The Journal of Globalization, Competitiveness, and Governability, published by Georgetown University, aims to become a source of new ideas about the effects of globalization on the competitiveness and governability of businesses and countries in Latin America, and particularly on the tools available to managers and politicians to design better strategies to benefit their respective businesses and countries.
Editor in Chief (Editor Jefe):
Professor Ricardo Ernst, Georgetown University, USA
Senior Editor (Editor Senior):
Professor Jose Ignacio Lopez-Sanchez, Complutense University of Madrid, Spain
GCG Journal Volume 17 Number 3
Author: Ricardo Ernst
Nicolás Albertoni and Roberto Horta (Universidad Católica del Uruguay) set out to analyze factors that explain or are primarily related to the type of internationalization followed by exporting firms. The most consistent results show a positive relationship between a firm’s competitive capacity and its early internationalization model, although there is also evidence that the existence of a specialized foreign trade department and export experience are two aspects that influence the type of early internationalization of the firms. The results contribute to a better understanding of Uruguay’s export dynamics.

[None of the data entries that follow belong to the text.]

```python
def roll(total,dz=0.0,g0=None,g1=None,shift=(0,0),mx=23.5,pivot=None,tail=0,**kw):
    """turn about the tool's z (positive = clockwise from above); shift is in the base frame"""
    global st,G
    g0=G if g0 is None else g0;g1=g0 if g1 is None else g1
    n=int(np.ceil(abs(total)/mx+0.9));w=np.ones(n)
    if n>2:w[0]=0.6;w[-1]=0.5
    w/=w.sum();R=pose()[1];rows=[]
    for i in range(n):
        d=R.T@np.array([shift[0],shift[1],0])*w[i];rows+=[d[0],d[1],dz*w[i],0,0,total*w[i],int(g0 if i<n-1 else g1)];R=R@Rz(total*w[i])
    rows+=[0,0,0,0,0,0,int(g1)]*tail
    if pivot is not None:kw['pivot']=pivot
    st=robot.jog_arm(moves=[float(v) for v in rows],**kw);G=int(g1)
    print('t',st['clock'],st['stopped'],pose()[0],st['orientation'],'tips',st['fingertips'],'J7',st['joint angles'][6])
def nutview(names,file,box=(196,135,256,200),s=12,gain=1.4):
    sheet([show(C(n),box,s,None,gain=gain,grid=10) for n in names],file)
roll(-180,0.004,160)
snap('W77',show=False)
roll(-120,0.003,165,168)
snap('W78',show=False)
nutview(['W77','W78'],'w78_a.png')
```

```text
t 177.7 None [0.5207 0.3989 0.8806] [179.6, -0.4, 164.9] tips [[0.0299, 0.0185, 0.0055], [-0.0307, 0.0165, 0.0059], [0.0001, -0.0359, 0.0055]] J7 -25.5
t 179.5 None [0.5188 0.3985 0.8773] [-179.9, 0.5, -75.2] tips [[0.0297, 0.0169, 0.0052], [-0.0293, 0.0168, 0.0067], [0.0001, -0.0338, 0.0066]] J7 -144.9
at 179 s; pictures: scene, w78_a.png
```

In the following article, Leonardo da Silva Araújo and Andréa Justino Ribeiro Mello (CEFET-RJ, Brazil) investigate the perceived performance of professionals and trainees in relation to soft skills during the pandemic period. This study proposes a model using ordinal logistic regression to test the relationship between professional performance and performance in certain soft skills, and the influence of the pandemic on this issue. For the authors, the elements of the pandemic most evident in explaining perceived professional performance were the speed of its spread and the disruption of routine. The most significant soft skills were oral communication, self-management, and technical/digital skills.

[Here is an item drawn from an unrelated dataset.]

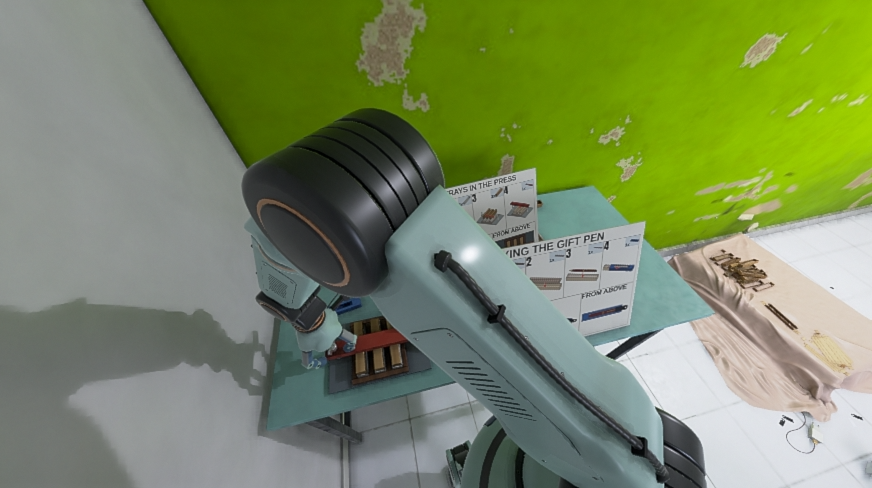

Small businesses play a significant role in the economy and their management is influenced by different factors, such as having adequate financial literacy. Using data from the Survey of Financial Skills in Small Businesses, this article analyzes whether the size, sector, and exporting nature of businesses are related to the level of financial literacy of their owners/managers. For Sara Fernández-López, Marcos Álvarez-Espiño and Lucia Rey-Ares (University of Santiago de Compostela, Spain) the estimates show a positive relationship between the size of firms and the financial literacy of their owners.
Juan Carlos Baker, Felipe De Anda and Edgar Demetrio Tovar-García (Universidad Panamericana, Mexico) present six case studies, based on unstructured in-depth interviews with CEOs of small and medium-sized Mexican firms, to explain why and how trust is relevant for internationalization. These firms suffer from negative stereotypes about their culture and the country’s legal system, which creates a lack of individual and institutional trust. Therefore, the authors argue that distrust is an additional barrier to business internationalization in the case of Mexico, and probably in the case of other developing countries.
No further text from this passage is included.